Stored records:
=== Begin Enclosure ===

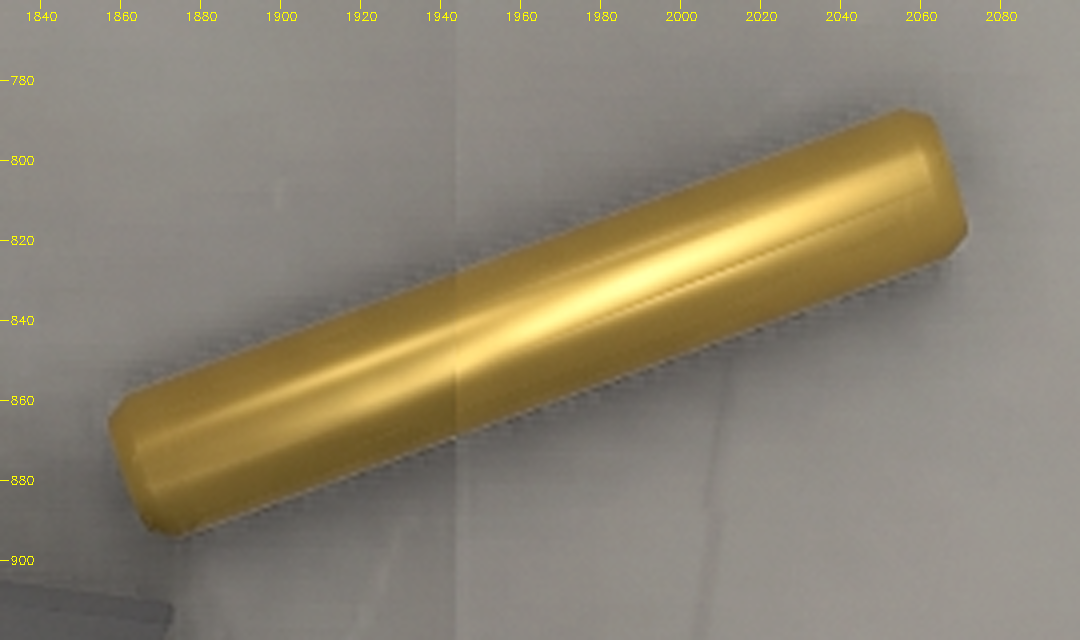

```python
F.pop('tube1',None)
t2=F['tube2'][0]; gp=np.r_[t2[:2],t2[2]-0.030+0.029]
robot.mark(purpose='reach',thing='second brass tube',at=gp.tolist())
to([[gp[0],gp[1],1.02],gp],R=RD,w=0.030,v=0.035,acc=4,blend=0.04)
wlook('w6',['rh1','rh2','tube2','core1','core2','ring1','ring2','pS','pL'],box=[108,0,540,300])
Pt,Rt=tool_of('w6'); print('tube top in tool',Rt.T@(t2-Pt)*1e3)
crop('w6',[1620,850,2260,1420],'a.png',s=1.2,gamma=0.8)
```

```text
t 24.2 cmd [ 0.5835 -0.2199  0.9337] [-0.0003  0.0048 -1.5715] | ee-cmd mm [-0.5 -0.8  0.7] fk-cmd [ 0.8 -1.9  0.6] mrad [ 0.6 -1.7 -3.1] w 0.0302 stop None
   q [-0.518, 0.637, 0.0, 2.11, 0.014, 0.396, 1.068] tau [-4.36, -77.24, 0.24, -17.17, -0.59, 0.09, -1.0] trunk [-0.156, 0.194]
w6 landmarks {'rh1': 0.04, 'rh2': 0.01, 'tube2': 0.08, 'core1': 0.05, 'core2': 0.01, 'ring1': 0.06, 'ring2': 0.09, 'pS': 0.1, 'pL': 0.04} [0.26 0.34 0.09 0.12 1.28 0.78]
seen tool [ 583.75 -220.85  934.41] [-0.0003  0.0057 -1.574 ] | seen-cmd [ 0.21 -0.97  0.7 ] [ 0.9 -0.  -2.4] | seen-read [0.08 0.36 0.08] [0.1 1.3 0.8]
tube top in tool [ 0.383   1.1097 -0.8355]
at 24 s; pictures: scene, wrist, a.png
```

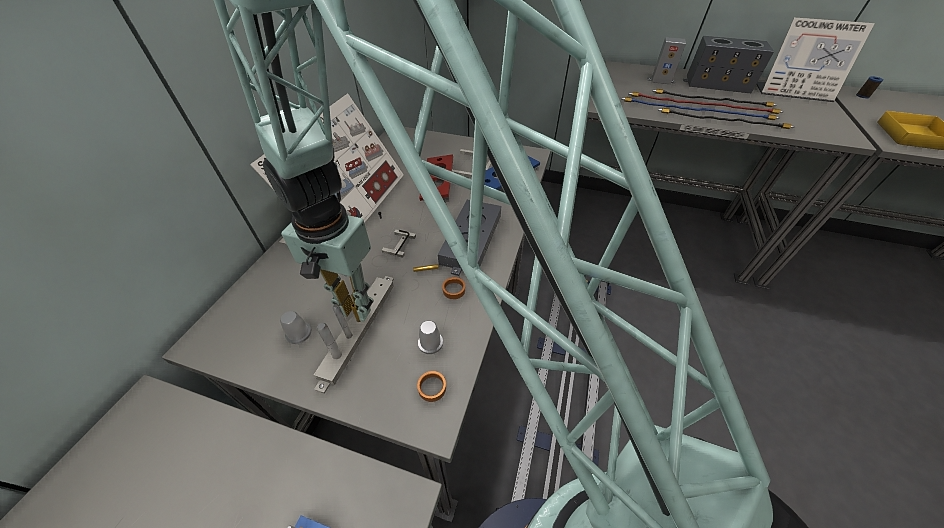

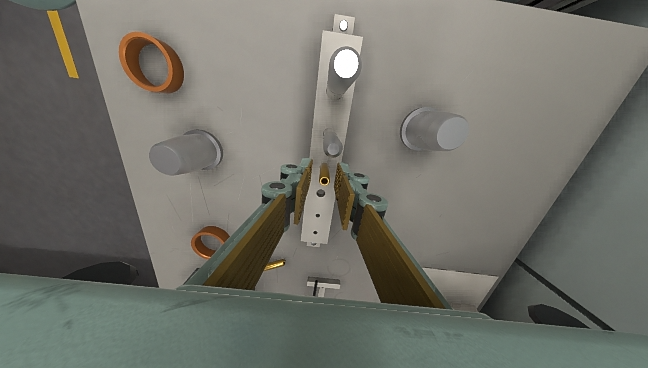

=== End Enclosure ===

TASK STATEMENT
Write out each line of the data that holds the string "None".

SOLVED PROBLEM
F.pop('tube1',None)
t 24.2 cmd [ 0.5835 -0.2199  0.9337] [-0.0003  0.0048 -1.5715] | ee-cmd mm [-0.5 -0.8  0.7] fk-cmd [ 0.8 -1.9  0.6] mrad [ 0.6 -1.7 -3.1] w 0.0302 stop None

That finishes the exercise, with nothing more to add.